Making the High Cure Rate of Mohs More Worth it with Digital Pathology
Over one million new cases of non-melanoma skin cancers (NMSC) are diagnosed annually in the United States and the prevalence of skin cancer is five times higher than that of breast or prostate cancer. The incidence of NMSC is increasing worldwide, especially in the United States. Mohs surgery is the treatment of choice for certain NMSC primarily because the cure rate is 98%. Mohs high cure rate hinges upon the glaring inefficiency of Mohs: the frozen tissue evaluation. What if we made fresh tissue evaluation available to Mohs surgeons?
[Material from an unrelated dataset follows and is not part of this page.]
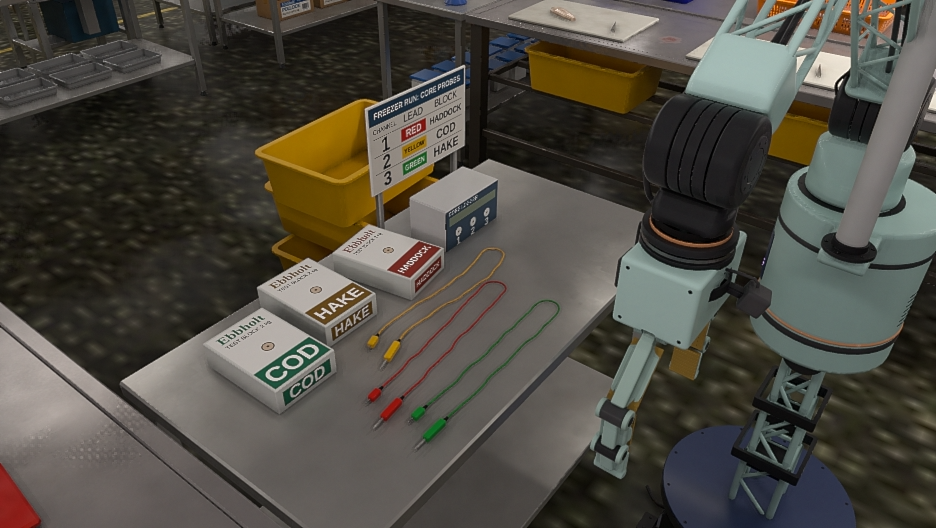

Let’s break down the inefficiencies that every Mohs surgeon complains about. Between each layer of skin removal the frozen section evaluation is the rate limiting step. Through our interactions, we have observed frozen section evaluations to be a hassle and inconsistent across many areas of pathology. The process of removing layers of skin is repeated until no cancer is detected in the tumor margin. Multiple excisions are often necessary to achieve cancer free margins, with the frozen section step often requiring 4–10 times the amount of time it takes to actually excise the tissue. What do patients do during this time? They wait. What do Mohs surgeons do during much of this time? If they are fortunate with resources, they watch TV, sometimes with the patient. Then they quickly check the margin. Our interactions included a harrowing day where multiple cases required 4 stages - taking longer than 8 hours. It’s an endless cycle of a bit of procedure for a lot of hassle and waiting. But at least the cure rate is very high - so let’s find a way to make that more worth it.
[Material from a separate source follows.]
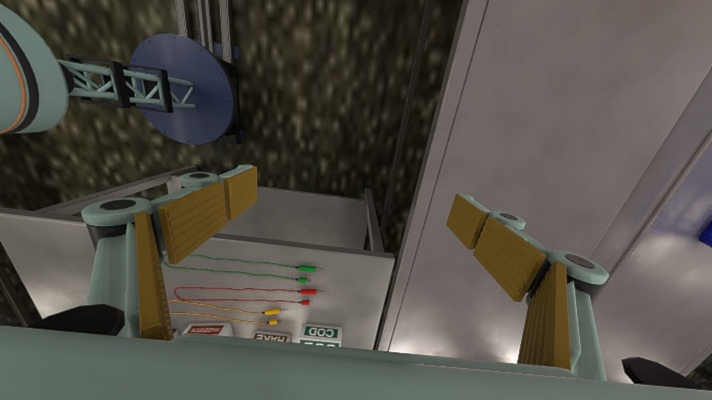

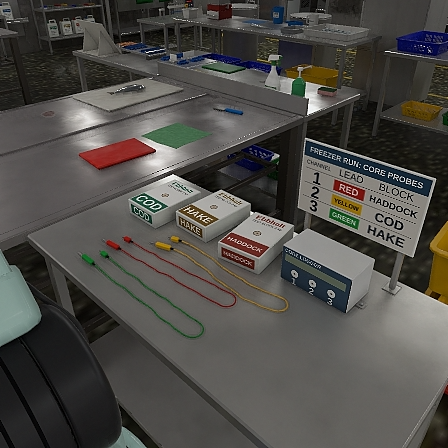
Enter digital pathology systems for fresh tissue scanning. That’s right - the tissue specimens don’t have to be cut and you don’t need a cryostat. No flash freezing, no embedding and no sectioning. A freshly excised layer is placed directly on a fresh tissue scanner and imaged at the microscopic resolution needed to make a margin evaluation. You wouldn’t even have to leave the bedside (unless you want to get to the next excision while your technician was quickly preparing the digital image to review upon return). Imagine excising a layer in 5 minutes and reviewing the digital image of it histologically within 5 minutes. Imagine only bouncing between 2 cases at the same time instead of 5 (we know a lot of you all do it). Since most Mohs cases do complete in 1-2 stages - imagine the majority of cases finishing within 30 minutes. By using digital pathology in Mohs, the valuable time of the pathologist and the patient will not be wasted - they can watch TV at home with their families (or treat more patients).
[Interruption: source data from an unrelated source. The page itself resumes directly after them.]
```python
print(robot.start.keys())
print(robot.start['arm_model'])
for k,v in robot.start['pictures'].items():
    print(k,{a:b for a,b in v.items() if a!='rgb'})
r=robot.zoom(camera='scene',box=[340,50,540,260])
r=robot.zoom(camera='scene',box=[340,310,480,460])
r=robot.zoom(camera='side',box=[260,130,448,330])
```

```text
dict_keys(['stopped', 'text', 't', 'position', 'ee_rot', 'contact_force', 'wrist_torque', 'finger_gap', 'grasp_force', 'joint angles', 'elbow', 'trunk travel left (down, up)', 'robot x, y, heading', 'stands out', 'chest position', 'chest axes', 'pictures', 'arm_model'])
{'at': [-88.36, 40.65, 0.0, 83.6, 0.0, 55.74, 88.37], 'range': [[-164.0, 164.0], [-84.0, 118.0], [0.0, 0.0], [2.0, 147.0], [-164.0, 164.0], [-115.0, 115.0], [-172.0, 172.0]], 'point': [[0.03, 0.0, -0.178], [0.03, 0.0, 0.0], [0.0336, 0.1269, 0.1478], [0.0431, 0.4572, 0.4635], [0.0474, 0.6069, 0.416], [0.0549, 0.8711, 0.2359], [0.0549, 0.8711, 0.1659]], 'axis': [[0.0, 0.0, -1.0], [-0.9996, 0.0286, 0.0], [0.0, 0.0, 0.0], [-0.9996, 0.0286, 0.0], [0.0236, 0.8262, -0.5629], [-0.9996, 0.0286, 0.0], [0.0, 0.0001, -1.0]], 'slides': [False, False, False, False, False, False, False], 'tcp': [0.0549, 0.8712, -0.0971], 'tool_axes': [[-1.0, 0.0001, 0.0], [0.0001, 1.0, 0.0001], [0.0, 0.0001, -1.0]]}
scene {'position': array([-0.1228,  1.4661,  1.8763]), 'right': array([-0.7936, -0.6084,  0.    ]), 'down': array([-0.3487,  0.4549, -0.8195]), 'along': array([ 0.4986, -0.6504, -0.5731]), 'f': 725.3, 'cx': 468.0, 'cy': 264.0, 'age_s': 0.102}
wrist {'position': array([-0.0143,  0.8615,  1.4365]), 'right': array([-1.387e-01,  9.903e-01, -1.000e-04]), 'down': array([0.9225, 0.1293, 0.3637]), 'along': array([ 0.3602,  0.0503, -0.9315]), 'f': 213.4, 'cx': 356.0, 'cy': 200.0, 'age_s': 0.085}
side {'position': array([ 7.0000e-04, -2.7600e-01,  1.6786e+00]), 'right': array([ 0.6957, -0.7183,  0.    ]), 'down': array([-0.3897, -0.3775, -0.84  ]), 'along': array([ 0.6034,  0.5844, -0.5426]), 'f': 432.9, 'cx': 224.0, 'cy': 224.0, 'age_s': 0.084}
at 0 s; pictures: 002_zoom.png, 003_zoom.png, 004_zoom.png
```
Of course the potential to treat more patients results in more revenue for Mohs centers. So, if fresh tissue scanners are validated as analogous to frozen sections (it’s happening), would adoption of digital pathology for Mohs be worth it? If you charge $1000 per Mohs surgery today and schedule 5 per day ($5000) - do the simple math and schedule 10 to make $10,000 per day in the same amount of time. What if digital pathology let you complete your entire caseload for the week in 1 day?
Fresh tissue scanners that permit examination of specimens will be hitting the market soon. Mohs margin evaluation is a compelling use case given these scanners provide the necessary resolution without having to cut, freeze, or otherwise destroy the tissue. Images can be analogous to H&E and delivered at the magnification relevant for Mohs margin evaluation. Spending less time cutting samples, delivering high quality images, and easing the training requirements makes the Mohs application feel like a slam dunk. We envision a world where digital pathology through fresh tissue scanners enables higher procedural throughput and revenue potential while maintaining the high cure rate of Mohs.
Built on the vision of better patient outcomes, Instapath was founded in 2017 by engineers and scientists to enable patients to immediately know their cancer diagnosis. Our team made it our mission to develop fast and easy digital pathology technology so diagnosis can be made in minutes instead of days. To learn more about Instapath and our technology, visit https://instapathbio.com or contact us at info@instapathbio.com.
References
Bouzari N., Olbricht S. Histologic pitfalls in the Mohs technique. Dermatol Clin. 2011;29:261–272. ix.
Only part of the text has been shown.